Skid course

Making holiday plans is one thing to prepare for new road trips but developing better skills is a valuable one too. No matter how long you already ride, you can always learn more and get better. Every ride you have to anticipate on the road conditions, other traffic and your own state of mind. This is why no ride is ever the same and all the experiences you have along the way develop you as a rider. While Bumblebee is hibernating (and gets an occasional ride when there is no salt on the roads) we did a skid course.

With a party of eight we started with the skid course. I felt excited and was really curious how skidding would be. It happens from time to time that I have to make an emergency stop while riding. Ofcourse you always try to avoid these situations, but when entering one I try to come to a stop without skidding and blocking tyres. Fortunately I never came across an emergency stop yet in wet or slippery conditions. Till today!

We first got a little bit familiar with the Kawasaki ER5 bikes without ABS and with sidewheels. We had to wear an emergency cord, so when falling off the bike the engine would stop. Because of the sidewheels it would otherwise keep on riding.

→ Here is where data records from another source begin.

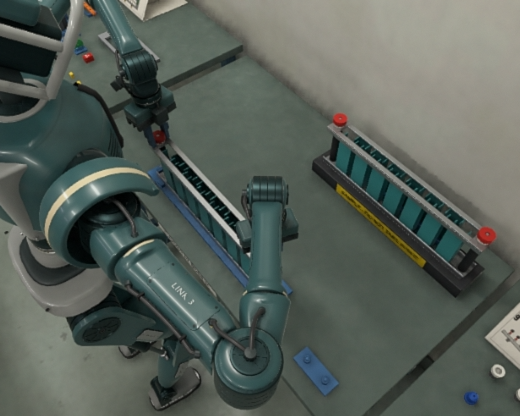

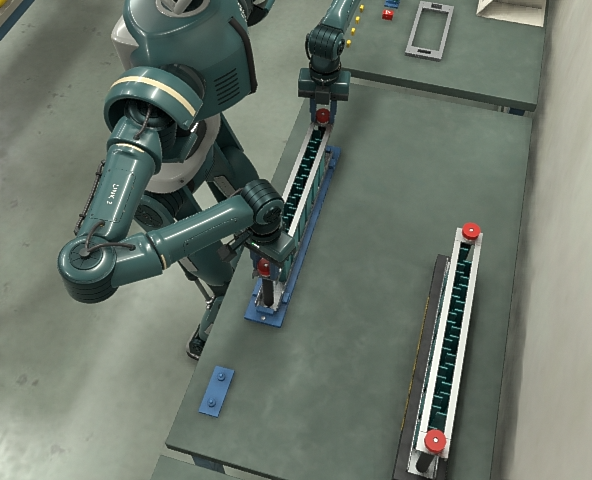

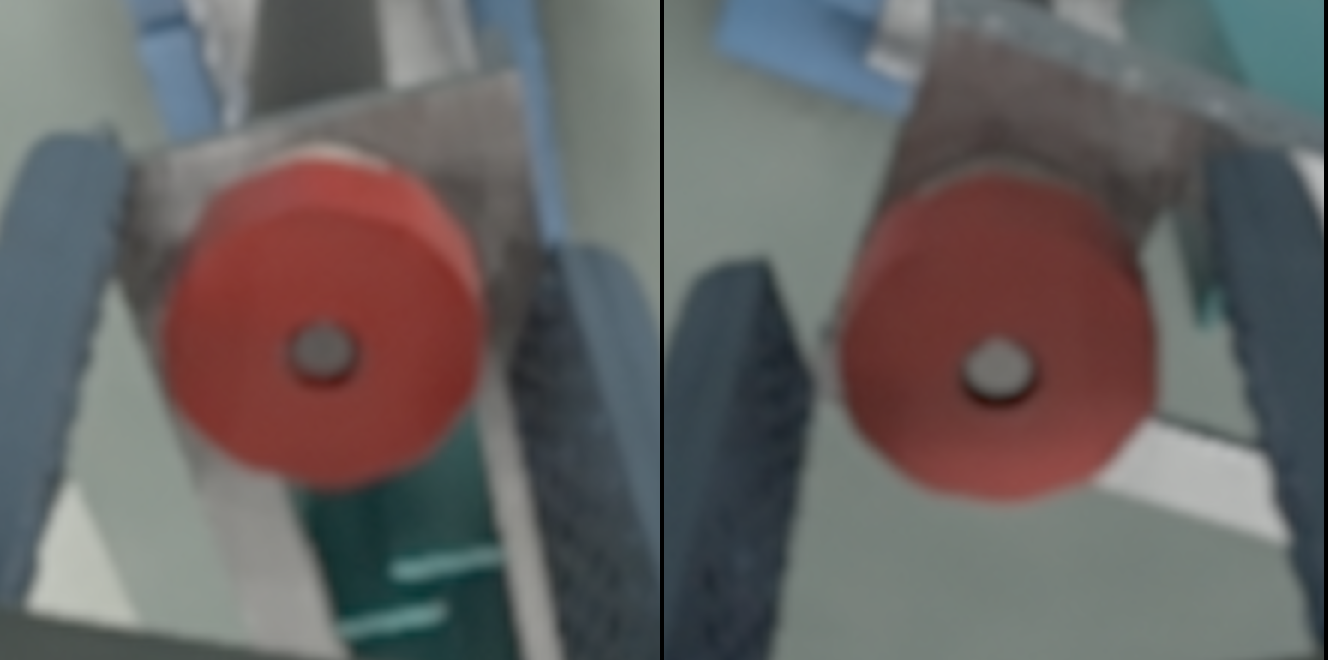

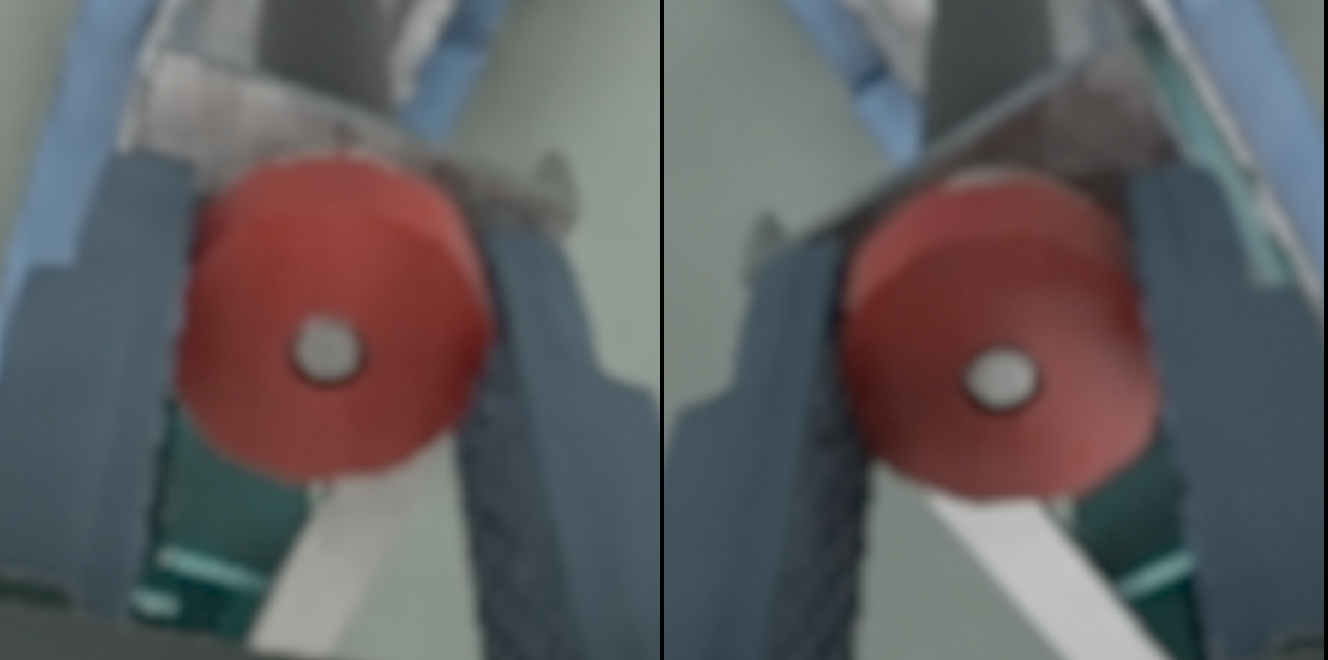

We did three exercises divided over two wet slippery tracks. First hitting the back brake while holding the clutch so the back tyre blocks and you start to slide. Fixating your eyes on the point where you want to end up and steering that way sounds easy but is pretty hard to do. Then braking with your front brake and as soon as you feel the bike sliding let go of the front brake. Which feels unnatural because your reflex is to keep on braking. Last exercise combines it all. You have to make an emergency stop braking fluently and keeping the bike in a straight line. Keeping your eyes forward and not to the floor.

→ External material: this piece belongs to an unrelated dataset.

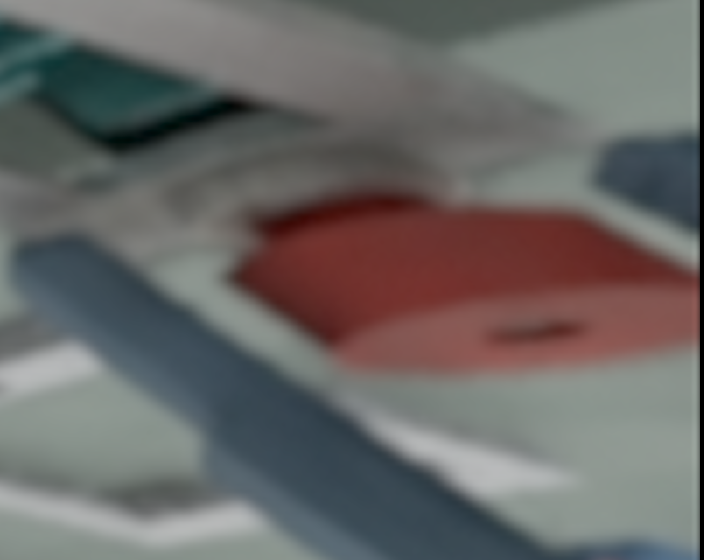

At one point during the first exercise I had too much speed and braked exactly at a spot where there was lots of water on the track. The bike was moving so fast to the left that before I could stir to the right I was already falling of the bike.

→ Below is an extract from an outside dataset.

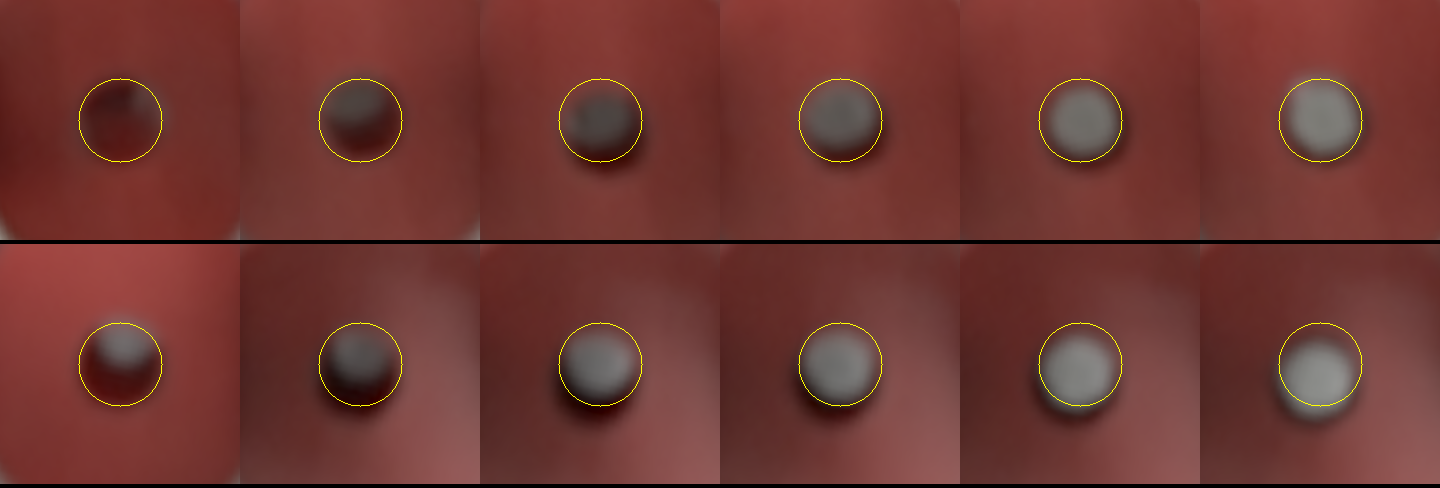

A bit shaken up I immediately got on the bike again and continued. I didn’t want to end with a negative feeling and after some laps gained confidence again and enjoyed it. I hope I will never end up in a slippery situation but it is good to have experienced it in a controlled setting. This way you know what a bike does and what you can do to make the best out of it. I highly recommend doing courses like this or other courses that learn you more and better skills. And apart from that it is just a lot of fun!